With mainstream developers slow to take advantage of the platform, it was also not unfathomable for a handful of clever young coders to be at the forefront of technology and design. So it is that within about five to seven years a bunch of industry outsider nobodies dragged the platform, and along with it the entire medium, up by its bootstraps. The explosion in graphical accelerators comes entirely out of do-it-yourself designers trying to make a name for themselves, trying to be just like the big guys who they admired in the 1980s.

This, of course, created a culture clash. The PC gamers who had been there the whole time reacted poorly to the insolence and the brashness and the overall style of these upstarts. They liked PC games just fine the way they are. The PC wasn’t just an open-platform game console; it naturally lent itself to a different, slower and deeper, psychological space. And the aesthetic that these newcomers were injecting — sure, it was making the PC more popular for gaming.
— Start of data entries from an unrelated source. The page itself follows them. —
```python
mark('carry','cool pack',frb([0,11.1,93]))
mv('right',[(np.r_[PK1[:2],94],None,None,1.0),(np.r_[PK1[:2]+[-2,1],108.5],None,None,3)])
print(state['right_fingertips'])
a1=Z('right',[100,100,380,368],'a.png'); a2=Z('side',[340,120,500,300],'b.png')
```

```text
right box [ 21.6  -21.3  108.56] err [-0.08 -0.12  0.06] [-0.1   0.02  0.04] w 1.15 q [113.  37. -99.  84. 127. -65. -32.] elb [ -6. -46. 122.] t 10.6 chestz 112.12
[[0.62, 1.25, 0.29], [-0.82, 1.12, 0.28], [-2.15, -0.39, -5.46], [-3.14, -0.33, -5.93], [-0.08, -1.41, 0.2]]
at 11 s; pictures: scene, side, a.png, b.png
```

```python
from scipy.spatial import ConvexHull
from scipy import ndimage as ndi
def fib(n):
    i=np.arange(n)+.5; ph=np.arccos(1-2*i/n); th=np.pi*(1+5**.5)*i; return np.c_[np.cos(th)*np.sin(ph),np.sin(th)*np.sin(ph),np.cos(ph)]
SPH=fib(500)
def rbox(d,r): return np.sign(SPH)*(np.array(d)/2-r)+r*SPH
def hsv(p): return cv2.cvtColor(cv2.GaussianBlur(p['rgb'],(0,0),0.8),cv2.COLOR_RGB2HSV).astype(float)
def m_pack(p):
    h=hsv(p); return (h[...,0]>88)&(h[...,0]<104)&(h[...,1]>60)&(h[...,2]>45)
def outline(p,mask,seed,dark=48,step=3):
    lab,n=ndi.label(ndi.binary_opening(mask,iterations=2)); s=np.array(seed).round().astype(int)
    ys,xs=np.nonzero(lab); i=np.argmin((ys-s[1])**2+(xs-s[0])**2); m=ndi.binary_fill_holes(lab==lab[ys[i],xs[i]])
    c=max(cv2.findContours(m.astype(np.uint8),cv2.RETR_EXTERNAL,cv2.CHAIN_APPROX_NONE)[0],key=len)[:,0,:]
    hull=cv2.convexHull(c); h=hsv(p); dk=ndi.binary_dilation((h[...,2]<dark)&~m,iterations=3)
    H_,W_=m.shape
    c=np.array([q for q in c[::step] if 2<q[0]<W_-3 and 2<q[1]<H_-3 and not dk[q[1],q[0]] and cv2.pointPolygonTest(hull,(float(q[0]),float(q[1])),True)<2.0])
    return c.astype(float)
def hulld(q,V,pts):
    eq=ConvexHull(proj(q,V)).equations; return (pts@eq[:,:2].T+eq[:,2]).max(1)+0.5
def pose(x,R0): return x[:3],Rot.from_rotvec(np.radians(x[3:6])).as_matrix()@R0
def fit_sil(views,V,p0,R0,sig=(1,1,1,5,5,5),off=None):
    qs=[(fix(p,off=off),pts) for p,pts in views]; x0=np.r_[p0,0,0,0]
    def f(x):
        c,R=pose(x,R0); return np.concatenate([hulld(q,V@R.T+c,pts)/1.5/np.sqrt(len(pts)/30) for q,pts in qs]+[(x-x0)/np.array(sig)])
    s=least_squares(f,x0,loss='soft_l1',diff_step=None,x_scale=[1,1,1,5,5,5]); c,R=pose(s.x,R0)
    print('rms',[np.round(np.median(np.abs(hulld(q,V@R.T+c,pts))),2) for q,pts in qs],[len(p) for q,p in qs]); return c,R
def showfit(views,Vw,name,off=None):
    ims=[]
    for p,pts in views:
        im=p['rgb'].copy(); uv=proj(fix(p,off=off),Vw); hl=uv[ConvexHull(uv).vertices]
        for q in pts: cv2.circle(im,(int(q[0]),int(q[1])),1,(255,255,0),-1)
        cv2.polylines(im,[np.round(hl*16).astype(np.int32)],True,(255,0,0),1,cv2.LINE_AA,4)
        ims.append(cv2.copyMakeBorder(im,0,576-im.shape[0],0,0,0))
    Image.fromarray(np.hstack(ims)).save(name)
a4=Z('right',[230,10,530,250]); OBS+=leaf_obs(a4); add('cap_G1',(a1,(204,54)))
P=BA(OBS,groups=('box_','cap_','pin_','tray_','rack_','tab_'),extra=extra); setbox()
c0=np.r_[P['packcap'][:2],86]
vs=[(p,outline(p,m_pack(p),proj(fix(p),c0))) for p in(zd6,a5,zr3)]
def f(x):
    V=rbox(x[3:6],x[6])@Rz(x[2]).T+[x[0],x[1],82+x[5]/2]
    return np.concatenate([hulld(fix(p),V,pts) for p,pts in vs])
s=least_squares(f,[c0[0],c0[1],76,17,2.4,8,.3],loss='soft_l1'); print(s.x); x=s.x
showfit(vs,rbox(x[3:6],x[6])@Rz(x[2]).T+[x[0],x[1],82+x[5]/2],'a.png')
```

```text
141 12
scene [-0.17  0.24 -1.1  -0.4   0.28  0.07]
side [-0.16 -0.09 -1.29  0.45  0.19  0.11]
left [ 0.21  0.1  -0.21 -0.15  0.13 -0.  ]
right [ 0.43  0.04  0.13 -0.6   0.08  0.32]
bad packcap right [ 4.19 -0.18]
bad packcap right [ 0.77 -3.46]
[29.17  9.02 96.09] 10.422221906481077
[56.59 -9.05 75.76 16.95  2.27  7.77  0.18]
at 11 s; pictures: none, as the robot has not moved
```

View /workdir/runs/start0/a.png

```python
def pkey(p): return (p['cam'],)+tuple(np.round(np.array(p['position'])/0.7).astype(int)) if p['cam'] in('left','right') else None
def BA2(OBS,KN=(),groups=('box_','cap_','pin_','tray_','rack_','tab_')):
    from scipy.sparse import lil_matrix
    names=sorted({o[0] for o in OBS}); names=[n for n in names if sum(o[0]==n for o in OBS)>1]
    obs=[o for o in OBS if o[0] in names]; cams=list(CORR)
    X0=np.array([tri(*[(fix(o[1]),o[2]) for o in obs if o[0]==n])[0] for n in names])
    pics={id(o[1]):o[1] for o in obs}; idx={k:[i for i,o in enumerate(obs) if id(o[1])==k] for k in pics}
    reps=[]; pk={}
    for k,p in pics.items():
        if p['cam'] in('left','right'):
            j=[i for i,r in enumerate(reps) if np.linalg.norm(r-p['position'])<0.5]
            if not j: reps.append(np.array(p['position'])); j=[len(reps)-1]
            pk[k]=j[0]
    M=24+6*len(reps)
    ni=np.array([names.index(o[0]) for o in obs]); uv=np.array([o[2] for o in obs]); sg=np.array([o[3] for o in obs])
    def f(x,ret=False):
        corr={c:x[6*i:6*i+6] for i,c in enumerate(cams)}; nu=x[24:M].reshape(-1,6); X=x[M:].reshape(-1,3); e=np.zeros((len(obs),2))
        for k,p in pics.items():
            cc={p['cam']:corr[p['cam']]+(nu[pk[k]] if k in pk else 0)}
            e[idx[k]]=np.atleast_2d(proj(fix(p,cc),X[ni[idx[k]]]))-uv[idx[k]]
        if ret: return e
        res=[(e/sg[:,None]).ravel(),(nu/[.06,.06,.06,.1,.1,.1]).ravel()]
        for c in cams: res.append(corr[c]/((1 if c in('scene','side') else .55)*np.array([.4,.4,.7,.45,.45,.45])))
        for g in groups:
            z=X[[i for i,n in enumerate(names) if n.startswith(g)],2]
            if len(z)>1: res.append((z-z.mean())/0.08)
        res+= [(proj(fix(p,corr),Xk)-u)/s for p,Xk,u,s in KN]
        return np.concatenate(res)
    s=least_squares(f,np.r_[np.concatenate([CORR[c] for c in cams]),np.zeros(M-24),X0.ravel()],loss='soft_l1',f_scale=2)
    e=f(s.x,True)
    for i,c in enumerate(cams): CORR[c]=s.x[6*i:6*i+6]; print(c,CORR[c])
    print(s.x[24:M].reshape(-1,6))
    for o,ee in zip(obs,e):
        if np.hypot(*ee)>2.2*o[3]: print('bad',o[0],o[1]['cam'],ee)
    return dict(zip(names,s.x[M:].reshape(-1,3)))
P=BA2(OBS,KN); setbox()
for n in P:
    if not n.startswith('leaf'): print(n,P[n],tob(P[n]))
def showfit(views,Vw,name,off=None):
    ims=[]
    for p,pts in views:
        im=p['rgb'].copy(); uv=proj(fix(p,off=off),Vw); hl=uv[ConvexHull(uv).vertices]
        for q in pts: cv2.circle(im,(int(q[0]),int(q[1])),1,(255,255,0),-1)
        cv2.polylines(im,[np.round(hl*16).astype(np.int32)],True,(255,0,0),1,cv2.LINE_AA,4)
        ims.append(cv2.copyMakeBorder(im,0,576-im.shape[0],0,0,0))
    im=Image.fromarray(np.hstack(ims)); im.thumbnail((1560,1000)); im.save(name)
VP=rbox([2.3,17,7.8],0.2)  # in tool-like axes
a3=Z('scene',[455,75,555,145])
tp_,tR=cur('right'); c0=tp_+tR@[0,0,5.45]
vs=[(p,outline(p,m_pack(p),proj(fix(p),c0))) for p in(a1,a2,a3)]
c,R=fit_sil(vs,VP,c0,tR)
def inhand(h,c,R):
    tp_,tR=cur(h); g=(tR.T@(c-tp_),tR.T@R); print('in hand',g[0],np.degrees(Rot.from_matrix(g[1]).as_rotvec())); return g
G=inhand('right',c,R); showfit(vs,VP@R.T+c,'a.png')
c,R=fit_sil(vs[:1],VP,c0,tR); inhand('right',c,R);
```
Yet in its Miyamoto-fueled reverie it was also drowning out demand for the kinds of games that attracted PC gamers to the platform.

There are exceptions, of course, but broadly the shareware boom was an attempt by North American designers to answer the mainstream success of Nintendo and Sega using the only available tools — which meant bending the tools to make them work more like the game consoles of the day, and using those tools to mimic Japanese design aesthetics. Though the movement started small, the best efforts were so revolutionary and so popular that they attracted competition like a four-star restaurant in the bad part of town, gentrifying the PC, driving up development costs, and making the platform much bigger than Shareware’s original form of distribution.